Sunday, January 10, 2010

Practice with Field Trial Group

Cheltenham

After a hiatus of several months, the dogs and I once again trained with Charlie and Milly, the owners of the property where we often train in Cheltenham, MD. Besides Charlie and Milly, some other trainers we've trained with in the past were also there.

Before the others arrived, I ran each dog on a triple blind, 90-140-190 yards. Laddie had an easy time with all of them. Lumi did well on the first two but went OOC on the long one, apparently becoming distracted by the nearby icy water and a decoy, or perhaps a live bird.

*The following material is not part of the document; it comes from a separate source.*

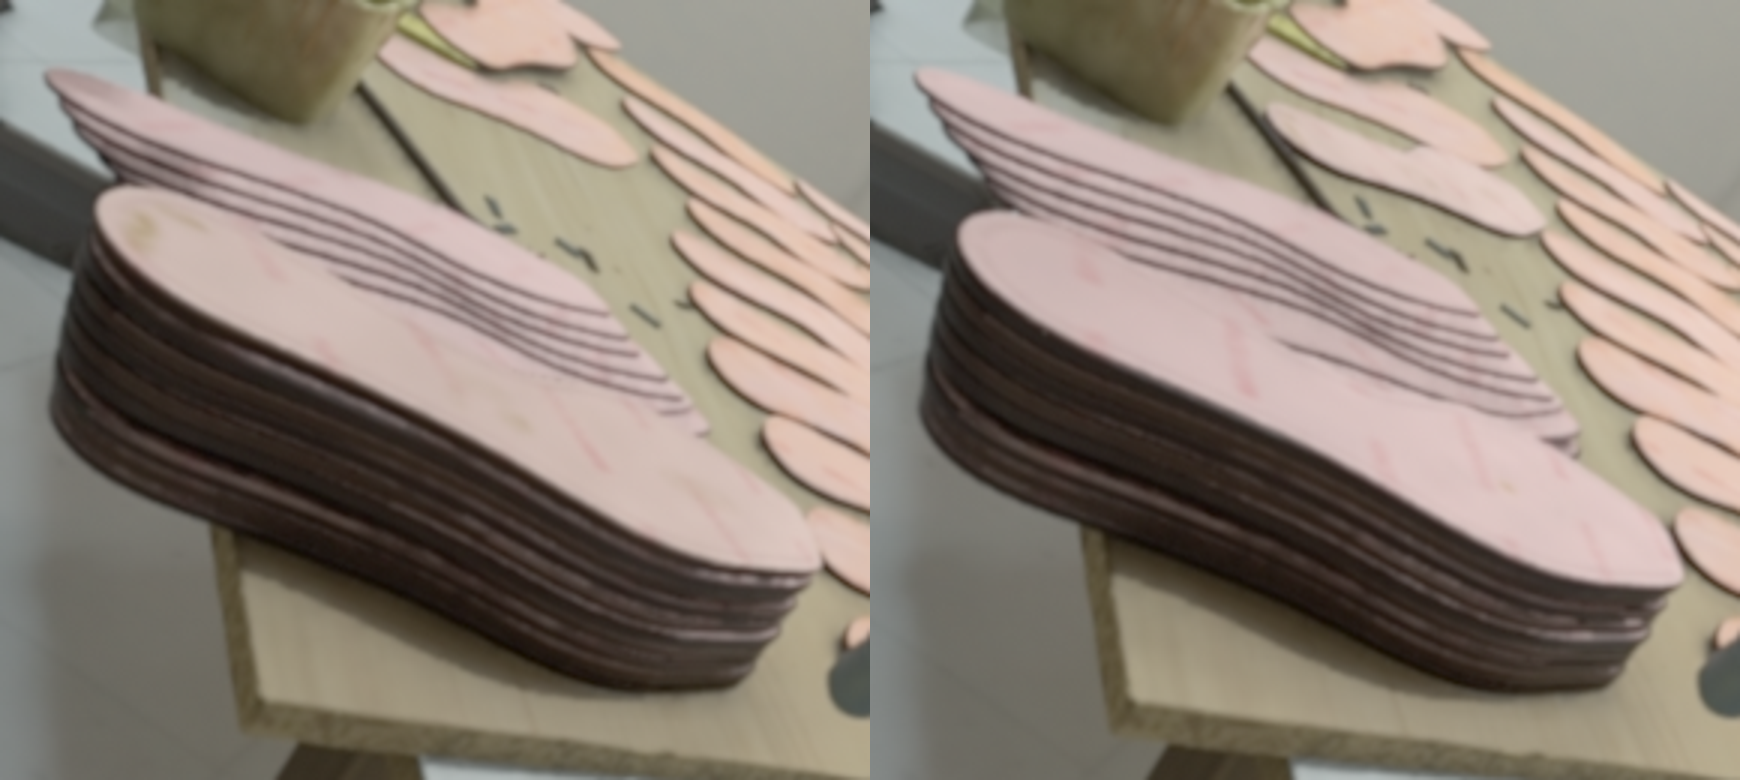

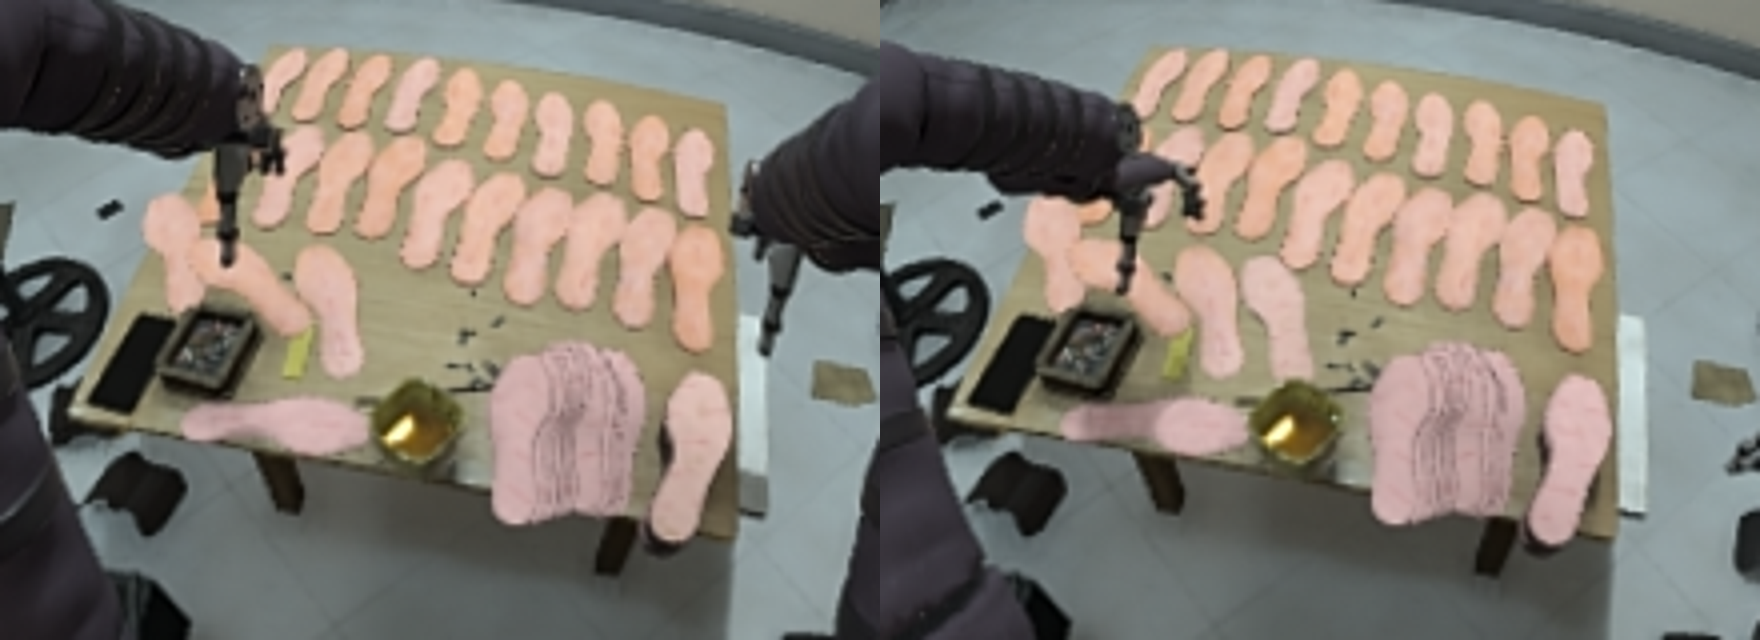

By that time others had begun to arrive, so I walked halfway out and handled Lumi from that distance to the blind.

With temps in the high teens and gusty wind, and with ice covering most of the ponds and channels, water training was out of the question, so the group ran two land series, each with a duck flyer in the center and two longer retrieves with previously shot ducks to either side. Both of the set-ups were tight, and keeping the dogs attention on the throws to the flanks, with the flyer station in the center, proved to be a challenge for most of the teams. I was the only person who honored his dogs, and I did so with the dogs on lead just in case, though neither came close to breaking while honoring.

I think we had a total of nine dogs. One trainer had both of his dogs run the first series as a triple, and ran his younger dog on the second series as a triple while resting his older dog. Aside from that, every other dog ran both series as singles with one other exception: for the second series, I had Laddie run a double with the flyer and the shorter station, then a single with the long bird, and I had Lumi run just the double to preserve her soundness.

Another modification I made was to move up our SL on all the retrieves except the flyer on the first series. The retrieves were still long by HT standards, and Laddie's long single was still over 200 yards.

But my focus was not primarily on challenging Lumi and Laddie. My main concern was that my dogs would make high quality pick-ups and returns, and I felt the original SLs made that somewhat riskier.

As it turned out, Laddie's pickups were all excellent and the only problem with his returns was his stopping to mark. Lumi was slow on picking up the two flyers, spending some alone time with them first, but her pickups on the dead birds were fine and all her returns were solid, if slower in the second series than the first.

I was pleased with our return to training with the group.